Participation and Polarization After Chávez
From the Series: Protests and Polarization in Venezuela After Chávez
From the Series: Protests and Polarization in Venezuela After Chávez
Beneath the cacophony of political noise that dominates media coverage of the recent Venezuelan protests, there lies a host of ongoing social, political, and economic processes that demand closer and more considered attention than they are often afforded. Among the most significant of these is the relationship between the chavista state and the grassroots bases that have been central to the electoral victories of Hugo Chávez and Nicolas Maduro. When Chávez was in his pomp following a landslide electoral victory in 2006, one of the major talking points among scholars of Venezuela was his government’s drive to promote new forms of participatory democracy. The government passed a law in 2006 allowing citizens to form neighborhood-level communal councils (consejos comunales, CCs) that could directly administer state funds for community-improvement schemes. Tens of thousands of CCs were formed in the first few years following the law, with an estimated one-billion dollars transferred to local communities to finance their chosen projects. The government followed this by launching a series of experimental communes (comunas), which strove to group together CCs across larger territories and establish the beginnings of a parallel “communal state.” According to Chávez, the long-term aim was to gradually transfer political and economic power to CCs and communes, thereby supplanting the bourgeois state and circumventing its more uncooperative and conservative elements.

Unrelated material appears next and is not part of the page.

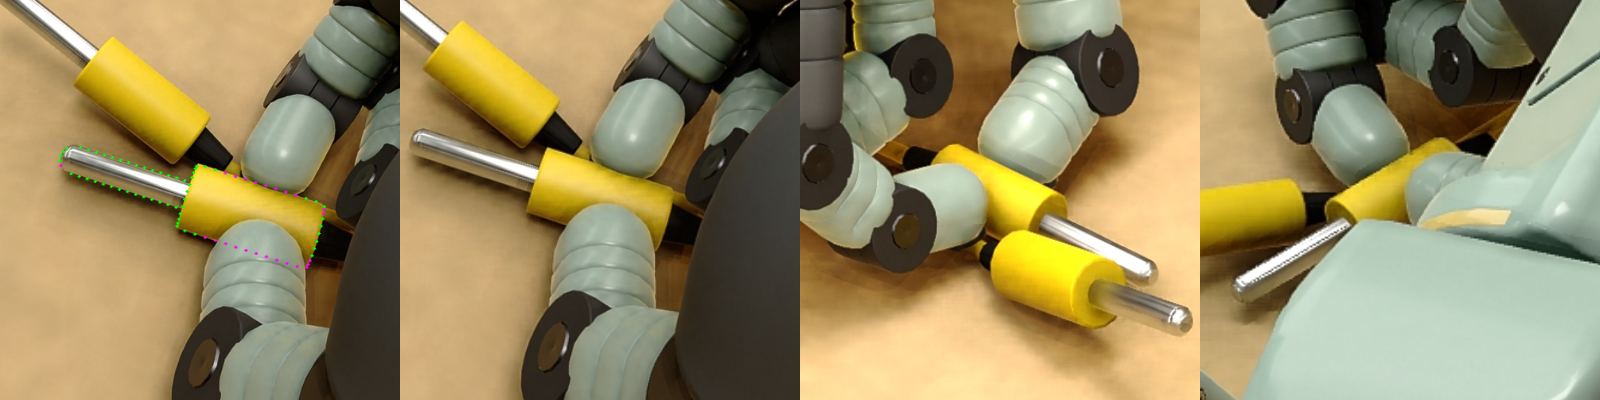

What was the impact of these initiatives on those who became involved in them? Between 2008 and 2010, I carried out ethnographic fieldwork with working-class community activists in a shantytown (barrio) in Valencia, Venezuela’s third-largest city. I found that both the CCs and the communes produced mixed results, with a myriad of competing ideas and understandings characterizing local people’s engagement with them. In the case of the CCs, the community achieved significant material improvements thanks to their projects. These included a community-run bus service that provided cheap travel to the city center and employment for local drivers and collectors, funding for highly successful festivals like Children’s Day (El Día de Los Niños), and support for the community’s elderly residents in the form of trips to the country and social events.
For those who were elected as council spokespeople (voceras or voceros), the majority older women, the CCs offered a chance to tap into state resources, acquire new skills as community organizers, and cultivate social and moral capital. But it was also true that the government’s lofty expectations for mass participation were at odds with a number of more prosaic everyday challenges. Chief among these were frustrations with state-funding providers, who often seemed slow to respond to the community’s requests. There were also significant divisions among different members of the community about the overall mission of the CCs. Some accused their spokespeople of acting in self-interest rather than for the collective good, while more radical actors warned that an obsession with obtaining money was inhibiting the CCs’ most important function: revolutionary self-organization. When I last visited the community in 2012, I concluded that the CCs were best understood as contested spaces in which a complex interplay between individual self-interests, state agendas, and broader ideological imaginings intersected on a daily basis.
Similar trends were observable in residents’ attempt to build a commune. As plans were put together for a pilot commune, a power struggle emerged between two groups of chavista community leaders, each of which was backed by a different arm of the state. The major bone of contention between the two groups centered on competing understandings of what participatory democracy should look like. While one group wanted to limit the size of the commune and acquire state resources as fast as possible, the other was suspicious of the involvement of state agencies and wanted to focus on slowly building grassroots democratic structures on their own terms. There was thus an unresolved disjuncture between prefigurative and instrumentalist politics, in which contrasting political imaginaries played out amid a series of intransigent structural problems.
How might these dynamics be affected by the recent violence and worsening of relations between the government and its opponents? Aside from the immediate threat of further violence, perhaps the greatest long-term risk for those I worked with is that the kinds of critical exchanges I witnessed will be stifled by the need to close ranks and show loyalty. Many working-class chavistas have justifiable complaints with the Maduro government, but they will not readily risk a return of the elites who denied them dignity and hope for so long. The alliance between barrio residents and mainstream chavismo has always been a contingent one, with electoral support for the government resting on the belief that the significant gains working-class Venezuelans have won will be rolled back should the opposition take power. But in the context of toxic polarization, the danger is that this contingent alliance will cease being a means to an end and become instead an end in itself.